Other projects that I am working on include: an edited collection on K-dramas, individual articles on Korean disasters movies and body politics in K-drama, and a second book project on monsters in Korean popular culture.
Teaching
Prior to joining the University of Hong Kong, I was a Korea Foundation Visiting Assistant Professor in Korean Studies at Nanyang Technological University, where I taught courses on Korean media, culture, and history.
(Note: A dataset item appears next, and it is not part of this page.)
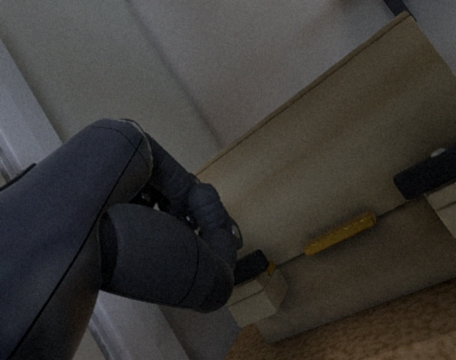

I have also taught at the University of Tuebingen and the University of Duisburg-Essen, Germany.
Education
PhD East Asian Studies, University of Cambridge
MPhil Screen Media Culture, University of Cambridge
BA Music, King’s College London
Selected Publications
Articles
An, J. 2022. Forthcoming. ‘Introduction to Special Section: New Directions in K-Drama Studies.’ Journal of Japanese and Korean Cinema 14(2)
An, J. 2022. Forthcoming. ‘K-Drama 2.0: Updating Tropes with Intertextuality and Cinematic Visuals in Crash Landing on You.’ Journal of Japanese and Korean Cinema 14(2)
An, J. 2019. ‘The Lost Childhoods of Korea: Ounie Lecomte’s A Brand New Life (2009) and Kim So-yong’s Treeless Mountain (2009).’ Cross Currents: East Asian History and Culture Review 8(1), 19-40. DOI: 10.1353/ach.2019.0001
An, J. 2019. ‘The Korean Mother in Contemporary Thriller Films: A Monster or Just Modern?’ The Journal of Japanese and Korean Cinema 11(2), 154-169. DOI: 10.1080/17564905.2019.1661655
Book Chapters
An, J. 2021. ‘Aliens, Mermaids, and Cartoons: Neoliberal Gender Politics in Twenty-First Century South Korean Dramas.’ In ‘We’ in an Age of ‘I’: Romance and Social Bonding in Contemporary Culture, eds. Mary Harrod, Suzanne Leonard, and Diane Negra. Routledge.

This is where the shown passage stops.